What does the exclamation point mean in a trait implementation?

二次信任 提交于 2019-12-04 17:49:38

问题


I found in the library reference for std::rc::Rc this trait implementation

impl<T> !Send for Rc<T> 
where
    T: ?Sized, 

What does the exclamation point in front of Send mean?

I consulted both The Rust Programming Language¹ book and The Rust Reference², but didn't find an explanation. Please give a reference in your answer.


¹ especially the [section 3.19 Traits
² and sections 5.1 Traits and 5.1 Implementations

回答1:


It's a negative trait implementation for the Send trait as described in RFC 19.

As a summary: The Send trait is an unsafe trait. The RFC says:

[It] is unsafe to implement, because implementing it carries semantic guarantees that, if compromised, threaten memory safety in a deep way.

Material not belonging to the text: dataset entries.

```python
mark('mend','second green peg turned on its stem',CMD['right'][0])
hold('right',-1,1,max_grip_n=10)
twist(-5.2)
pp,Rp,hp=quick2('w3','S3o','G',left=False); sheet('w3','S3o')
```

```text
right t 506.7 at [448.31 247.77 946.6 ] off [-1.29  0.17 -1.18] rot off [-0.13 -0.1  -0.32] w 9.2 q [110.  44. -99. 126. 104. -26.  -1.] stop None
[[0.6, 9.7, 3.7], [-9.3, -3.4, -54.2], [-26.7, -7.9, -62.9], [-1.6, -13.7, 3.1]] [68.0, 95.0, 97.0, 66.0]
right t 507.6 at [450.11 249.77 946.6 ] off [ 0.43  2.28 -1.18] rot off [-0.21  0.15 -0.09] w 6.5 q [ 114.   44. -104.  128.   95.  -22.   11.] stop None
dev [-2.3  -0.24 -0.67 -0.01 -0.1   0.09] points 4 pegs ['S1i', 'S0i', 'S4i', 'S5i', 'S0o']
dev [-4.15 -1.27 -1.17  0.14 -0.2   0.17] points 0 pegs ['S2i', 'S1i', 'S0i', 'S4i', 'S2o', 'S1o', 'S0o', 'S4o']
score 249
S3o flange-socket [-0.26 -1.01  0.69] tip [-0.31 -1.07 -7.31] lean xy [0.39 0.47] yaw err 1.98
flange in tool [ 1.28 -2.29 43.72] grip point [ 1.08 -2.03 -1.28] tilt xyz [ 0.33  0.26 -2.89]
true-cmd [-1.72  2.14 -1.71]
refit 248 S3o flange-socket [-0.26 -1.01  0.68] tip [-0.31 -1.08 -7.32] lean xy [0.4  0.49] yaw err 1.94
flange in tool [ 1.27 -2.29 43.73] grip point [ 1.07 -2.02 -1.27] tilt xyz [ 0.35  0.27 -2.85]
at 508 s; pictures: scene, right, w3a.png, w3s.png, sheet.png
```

However, it is implemented by default for all types. Currently the syntax is:

unsafe impl Send for .. { }

Note .. as the syntax for a default implementation. The trait must also not define any methods. A default implementation is a marker trait implemented by all types

There is new syntax on its way for default traits, and they will be called auto trait, but as of now those are in experimental and possibly buggy. But here's is the syntax for future use:

unsafe auto trait Send { }

Therefore, to opt out of Send, write a negative trait implementation. This syntax will stay the same, even once auto traits are stable:

impl !Send for MyType { }

See also the answer to another question: What is an auto trait in Rust?




回答2:


This is a negative trait impl, so you can read it as opting out of the Send trait.